In one-quarter of reported fires in smoke
alarm-equipped homes, the devices did not work. If all homes had
working smoke alarms, an estimated 890 lives could be saved
annually, or just under one-third the annual fire death toll
2.
Other
Characteristics to Consider
Smoke testing of these models is
out of the scope of our review. However, all the models meet
applicable standards. Good smoke testing reviews have appeared in
Australia-based Choice magazine, and New Zealand's Consumer
magazine.
Larger homes our outbuildings may present barriers
to wireless signals. The OneLink models are superior in this regard,
as the signal can "hop" from detector to detector until it
reaches all units.
Problems and Annoyances
Numerous
OneLink alarms manufactured before March 3rd 2006 were recalled, due
to a defect causing short battery life.
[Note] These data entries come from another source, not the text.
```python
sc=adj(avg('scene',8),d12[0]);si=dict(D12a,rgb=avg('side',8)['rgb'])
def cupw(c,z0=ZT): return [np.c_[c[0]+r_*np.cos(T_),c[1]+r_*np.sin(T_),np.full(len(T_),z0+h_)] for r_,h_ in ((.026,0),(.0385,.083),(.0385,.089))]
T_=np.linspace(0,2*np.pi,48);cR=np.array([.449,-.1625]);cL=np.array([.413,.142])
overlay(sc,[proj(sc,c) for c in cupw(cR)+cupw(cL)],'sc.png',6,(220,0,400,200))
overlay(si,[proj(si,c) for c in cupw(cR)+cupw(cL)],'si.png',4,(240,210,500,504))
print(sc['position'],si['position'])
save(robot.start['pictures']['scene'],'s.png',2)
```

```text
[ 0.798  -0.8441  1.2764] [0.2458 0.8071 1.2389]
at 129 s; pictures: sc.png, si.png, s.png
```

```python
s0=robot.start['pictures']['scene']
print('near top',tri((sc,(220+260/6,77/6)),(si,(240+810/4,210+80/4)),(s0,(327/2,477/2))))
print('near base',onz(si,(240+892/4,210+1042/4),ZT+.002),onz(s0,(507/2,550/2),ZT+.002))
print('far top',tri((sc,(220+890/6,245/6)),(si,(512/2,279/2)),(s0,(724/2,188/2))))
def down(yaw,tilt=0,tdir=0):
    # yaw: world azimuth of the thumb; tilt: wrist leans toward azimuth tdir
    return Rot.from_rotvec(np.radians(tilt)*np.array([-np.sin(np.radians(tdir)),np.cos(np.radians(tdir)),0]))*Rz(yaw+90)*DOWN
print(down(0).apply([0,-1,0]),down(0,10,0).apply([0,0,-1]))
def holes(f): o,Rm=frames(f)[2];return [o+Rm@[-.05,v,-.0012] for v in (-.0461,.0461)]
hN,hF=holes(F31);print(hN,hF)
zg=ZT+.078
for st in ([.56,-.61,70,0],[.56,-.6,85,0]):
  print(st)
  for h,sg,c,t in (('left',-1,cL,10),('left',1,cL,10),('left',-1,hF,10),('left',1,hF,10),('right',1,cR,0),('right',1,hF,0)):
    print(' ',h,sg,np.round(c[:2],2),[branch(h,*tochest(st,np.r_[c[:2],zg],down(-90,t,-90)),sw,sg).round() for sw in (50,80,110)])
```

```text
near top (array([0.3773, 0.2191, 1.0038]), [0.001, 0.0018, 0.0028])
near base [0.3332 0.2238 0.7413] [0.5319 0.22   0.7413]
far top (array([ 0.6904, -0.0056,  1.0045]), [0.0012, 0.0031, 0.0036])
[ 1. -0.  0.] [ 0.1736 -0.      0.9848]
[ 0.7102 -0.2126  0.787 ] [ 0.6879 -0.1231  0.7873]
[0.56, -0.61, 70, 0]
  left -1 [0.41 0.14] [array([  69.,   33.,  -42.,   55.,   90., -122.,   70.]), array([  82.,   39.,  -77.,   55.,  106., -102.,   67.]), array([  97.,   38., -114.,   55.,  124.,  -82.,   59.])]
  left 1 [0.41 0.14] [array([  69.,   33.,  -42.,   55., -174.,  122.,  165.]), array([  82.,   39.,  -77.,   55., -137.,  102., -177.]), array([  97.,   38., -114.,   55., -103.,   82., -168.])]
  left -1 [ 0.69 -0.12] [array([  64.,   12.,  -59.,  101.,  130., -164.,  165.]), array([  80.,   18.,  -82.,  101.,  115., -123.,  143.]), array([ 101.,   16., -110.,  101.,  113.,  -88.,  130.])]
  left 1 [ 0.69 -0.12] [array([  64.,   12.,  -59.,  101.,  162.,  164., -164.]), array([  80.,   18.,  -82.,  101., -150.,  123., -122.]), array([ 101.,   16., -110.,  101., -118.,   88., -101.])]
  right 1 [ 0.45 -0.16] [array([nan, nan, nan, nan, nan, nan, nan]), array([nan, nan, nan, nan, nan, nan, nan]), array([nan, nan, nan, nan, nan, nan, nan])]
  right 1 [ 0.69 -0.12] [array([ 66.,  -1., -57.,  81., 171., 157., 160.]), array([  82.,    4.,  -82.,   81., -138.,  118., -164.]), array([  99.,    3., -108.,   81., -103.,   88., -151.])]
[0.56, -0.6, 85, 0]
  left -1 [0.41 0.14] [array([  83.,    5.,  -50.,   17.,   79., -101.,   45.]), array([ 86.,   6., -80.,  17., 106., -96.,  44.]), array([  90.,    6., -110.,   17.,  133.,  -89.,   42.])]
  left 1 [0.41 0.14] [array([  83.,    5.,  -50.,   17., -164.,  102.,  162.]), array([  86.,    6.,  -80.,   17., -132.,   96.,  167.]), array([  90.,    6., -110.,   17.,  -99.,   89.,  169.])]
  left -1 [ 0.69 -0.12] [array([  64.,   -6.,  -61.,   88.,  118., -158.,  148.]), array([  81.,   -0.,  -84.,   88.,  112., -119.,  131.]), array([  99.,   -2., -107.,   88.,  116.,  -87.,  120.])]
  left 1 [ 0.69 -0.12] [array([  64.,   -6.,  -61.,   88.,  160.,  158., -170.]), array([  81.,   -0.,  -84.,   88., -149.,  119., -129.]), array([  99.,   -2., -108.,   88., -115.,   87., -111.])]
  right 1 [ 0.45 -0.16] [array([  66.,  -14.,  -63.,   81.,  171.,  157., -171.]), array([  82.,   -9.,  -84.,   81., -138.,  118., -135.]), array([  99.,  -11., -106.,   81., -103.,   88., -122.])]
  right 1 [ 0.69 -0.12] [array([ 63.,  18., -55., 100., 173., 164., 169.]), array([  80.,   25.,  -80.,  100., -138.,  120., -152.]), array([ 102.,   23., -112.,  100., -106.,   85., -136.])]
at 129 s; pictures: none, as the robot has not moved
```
Call First Alert customer
service for details on replacement options.
OneLink alarms can become
"unpaired". If a battery dies and is not replaced quickly
the unit can return to factory settings. For this reason it is
important to periodically test the alarms and actually verify each
one sounds. Note this can be tricky... with 4-5 alarms blaring in a
single house it can be devilishly hard to determine where the sound
is coming from.
Some users have reported interference
problems, particularly with Kidde models and wireless security
systems operating on the same frequency. For this reasons we
recommend using smoke alarms matched with your wireless security
system. Note that problems can even occur with your neighbor's
security system: wireless signals don't respect property boundaries.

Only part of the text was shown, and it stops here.